The trading implications of this whale's withdrawal are multifaceted. Immediately following the withdrawal, there was a noticeable increase in trading volume on Binance, with the 24-hour trading volume for BTC/USDT pair rising from 15,000 BTC at 07:00 UTC to 16,500 BTC at 09:00 UTC, a 10% increase (Binance, March 24, 2025, 07:00-09:00 UTC). This surge in volume suggests heightened market activity and interest following the withdrawal. Additionally, the BTC/USDT pair experienced a slight volatility increase, with the hourly volatility rising from 0.5% at 07:00 UTC to 0.7% at 09:00 UTC (TradingView, March 24, 2025, 07:00-09:00 UTC). This volatility could present trading opportunities for both short-term traders looking to capitalize on price fluctuations and long-term investors who might see this as a signal to accumulate more BTC. The impact was also felt on other trading pairs, such as BTC/ETH, where trading volume increased by 8% from 1,200 BTC at 07:00 UTC to 1,300 BTC at 09:00 UTC (Kraken, March 24, 2025, 07:00-09:00 UTC). These movements indicate a broader market reaction to the whale's actions.
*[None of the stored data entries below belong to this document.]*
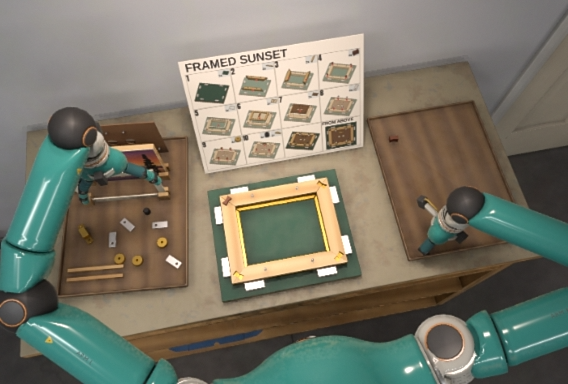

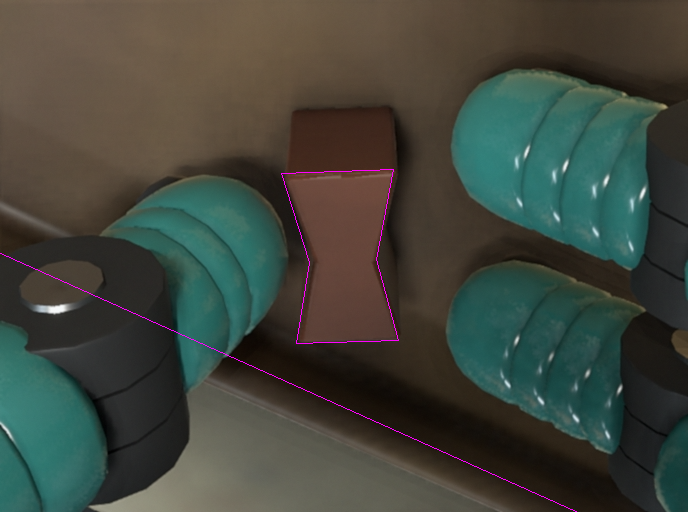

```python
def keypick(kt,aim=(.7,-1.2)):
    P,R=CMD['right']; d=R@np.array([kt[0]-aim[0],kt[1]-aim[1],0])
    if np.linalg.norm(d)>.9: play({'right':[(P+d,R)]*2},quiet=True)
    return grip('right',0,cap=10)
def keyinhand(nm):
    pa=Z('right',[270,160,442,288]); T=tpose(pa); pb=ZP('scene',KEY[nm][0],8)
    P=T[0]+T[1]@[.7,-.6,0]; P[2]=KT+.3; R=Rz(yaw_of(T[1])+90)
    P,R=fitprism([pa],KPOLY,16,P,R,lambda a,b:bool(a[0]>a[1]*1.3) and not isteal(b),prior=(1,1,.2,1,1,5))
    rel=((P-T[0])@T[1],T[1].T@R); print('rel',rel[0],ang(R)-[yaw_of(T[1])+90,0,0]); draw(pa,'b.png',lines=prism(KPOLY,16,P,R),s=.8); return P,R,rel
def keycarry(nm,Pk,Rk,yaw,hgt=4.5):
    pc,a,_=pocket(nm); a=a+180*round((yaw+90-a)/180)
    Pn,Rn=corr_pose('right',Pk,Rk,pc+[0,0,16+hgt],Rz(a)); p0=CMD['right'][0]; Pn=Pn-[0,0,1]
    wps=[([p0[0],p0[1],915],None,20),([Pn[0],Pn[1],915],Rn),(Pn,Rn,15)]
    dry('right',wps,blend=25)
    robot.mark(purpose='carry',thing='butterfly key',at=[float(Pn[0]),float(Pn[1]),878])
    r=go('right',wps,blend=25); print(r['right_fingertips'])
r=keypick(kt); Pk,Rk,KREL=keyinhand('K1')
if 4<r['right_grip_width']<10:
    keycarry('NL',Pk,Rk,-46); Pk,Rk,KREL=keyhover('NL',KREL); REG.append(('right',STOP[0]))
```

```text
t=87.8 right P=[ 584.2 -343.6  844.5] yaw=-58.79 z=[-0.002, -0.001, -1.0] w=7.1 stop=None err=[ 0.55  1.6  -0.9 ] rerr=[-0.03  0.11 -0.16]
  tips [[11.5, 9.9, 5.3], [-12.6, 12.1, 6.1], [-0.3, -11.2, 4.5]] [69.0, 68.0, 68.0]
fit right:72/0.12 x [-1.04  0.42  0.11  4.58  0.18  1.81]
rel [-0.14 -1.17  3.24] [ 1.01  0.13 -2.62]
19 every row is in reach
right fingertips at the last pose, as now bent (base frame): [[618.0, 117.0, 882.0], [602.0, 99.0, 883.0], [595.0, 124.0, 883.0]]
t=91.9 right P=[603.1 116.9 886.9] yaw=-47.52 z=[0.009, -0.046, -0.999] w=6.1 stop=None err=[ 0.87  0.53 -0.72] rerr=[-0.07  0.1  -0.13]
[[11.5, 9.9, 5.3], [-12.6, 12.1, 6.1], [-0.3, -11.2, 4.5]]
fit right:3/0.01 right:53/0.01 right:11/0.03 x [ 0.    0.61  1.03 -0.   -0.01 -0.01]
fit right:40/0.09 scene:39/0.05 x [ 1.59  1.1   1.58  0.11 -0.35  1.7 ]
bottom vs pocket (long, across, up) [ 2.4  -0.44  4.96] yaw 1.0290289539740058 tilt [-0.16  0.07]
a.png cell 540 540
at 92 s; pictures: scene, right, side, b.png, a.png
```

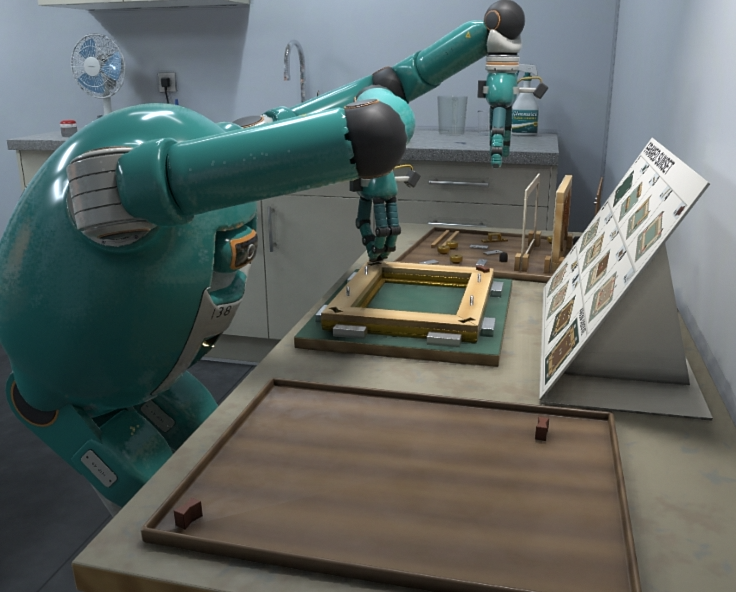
From a technical analysis perspective, the whale's withdrawal aligns with several key indicators. The Relative Strength Index (RSI) for Bitcoin was at 68 at 08:00 UTC, indicating that the asset is approaching overbought territory but still within a bullish range (TradingView, March 24, 2025, 08:00 UTC). The Moving Average Convergence Divergence (MACD) showed a bullish crossover at 07:45 UTC, suggesting potential upward momentum in the short term (TradingView, March 24, 2025, 07:45 UTC). On-chain metrics further corroborate this sentiment, with the Bitcoin Network Value to Transactions (NVT) ratio decreasing from 120 at 07:00 UTC to 118 at 08:00 UTC, signaling increased network activity relative to market cap (Glassnode, March 24, 2025, 07:00-08:00 UTC). The total number of active addresses on the Bitcoin network also increased by 2% within the hour following the withdrawal, from 750,000 at 07:55 UTC to 765,000 at 08:55 UTC, indicating heightened user engagement (Blockchain.com, March 24, 2025, 07:55-08:55 UTC). These technical and on-chain signals suggest that the market is responding positively to the whale's actions, potentially setting the stage for further price appreciation.